Many Cardiffians will remember the Royal Hamadyrad Hospital, once a seamen’s hospital and later a psychiatric hospital in the docklands area of Cardiff, which closed in 2002, but fewer will know its origins as a hospital ship, HMS Hamadryad. During the 1860s, HMS Hamadryad was one of three former Admiralty timber-built warships which became permanently moored in Cardiff docks. HMS Thisby served as a ‘gospel ship’ for church mission use and HMS Havannah served as a ‘Ragged School’ to train boys for a seafaring life.

The third and most famous was HMS Hamadryad, a former 46-gun frigate, of the Leda class, a successful class of frigates built by the Royal Navy from 1802 onwards.

HMS Hamadryad in use as a hospital ship, with a roof added over the main deck to provide additional accommodation. This photograph was taken by G Flook of Cardiff in 1906, the year she was floated away and broken up in Appledore, Devon. Copyright: Amgueddfa Cymru – National Museum Wales

Hamadryad Hospital

The hospital opened on 1 November 1866 to provide care for sick sailors from the ports of Cardiff, Barry and Newport. The Hamadryad Hospital served as Cardiff’s only hospital for treating infectious diseases until the 1890s when an isolation hospital was opened on the island of Flat Holm. The ship was fitted out for her role as a hospital ship with 60 beds at a cost of £2791 0s 5d but remained the property of the Royal Navy. Initially berthed in the Bute East Dock, in 1867 the Hamadryad was moored on a patch of tidal waste near the sea-lock of the Glamorganshire Canal on waste land given by the Marquis of Bute, close to a housing area which later became Tiger Bay.  The founder of the Hamadryad Hospital was Dr Henry James Payne, Cardiff’s first Medical Officer of Health between 1855 and 1877. Dr Payne worked heroically to reduce cholera, smallpox and typhus, and during its four decades in Cardiff docks the ship provided treatment for more than 173,000 patients. The death rate of 4½ per cent. was half that seen in some London hospitals. Patients of all nationalities were admitted but women were not accepted as patients, as it was a seamen’s hospital, although of course they were indispensable as nurses!

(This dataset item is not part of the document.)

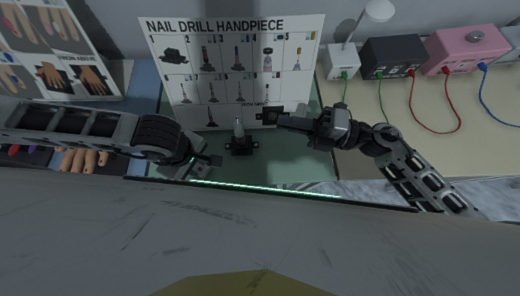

Patients in a ward located on a gun-deck on HMS Hamadryad. Offering only 60 bunks, the hospital ship eventually proved inadequate as the docks grew. In 1897, to mark the Diamond Jubilee of Queen Victoria, it was decided to build a new seamen’s hospital and thus the Royal Hamadryad Hospital for men of all nations opened in 1905. Copyright: Amgueddfa Cymru – National Museum Wales

Royal Hamadryad Hospital for Seamen

In June 1905, the work of the hospital ship moved ashore to a new purpose-built hospital nearby. It was designed by the Marquis of Bute’s estate architect, E W M Corbett, and renamed the Royal Hamadryad Hospital for Seamen.  The red-brick building with terracotta detail has been described by John Newman (a former Royal Commissioner) as ‘An ebullient performance in [Corbett’s] favourite Queen-Anne-cum-Jacobean style’. The new hospital had 54 beds and remained a seamen’s hospital until 1948 – only one of two in Britain offering free treatment exclusively to seafarers. Following the creation of the NHS, the Royal Hamadryad became a general hospital and later a psychiatric hospital until closure in 2002.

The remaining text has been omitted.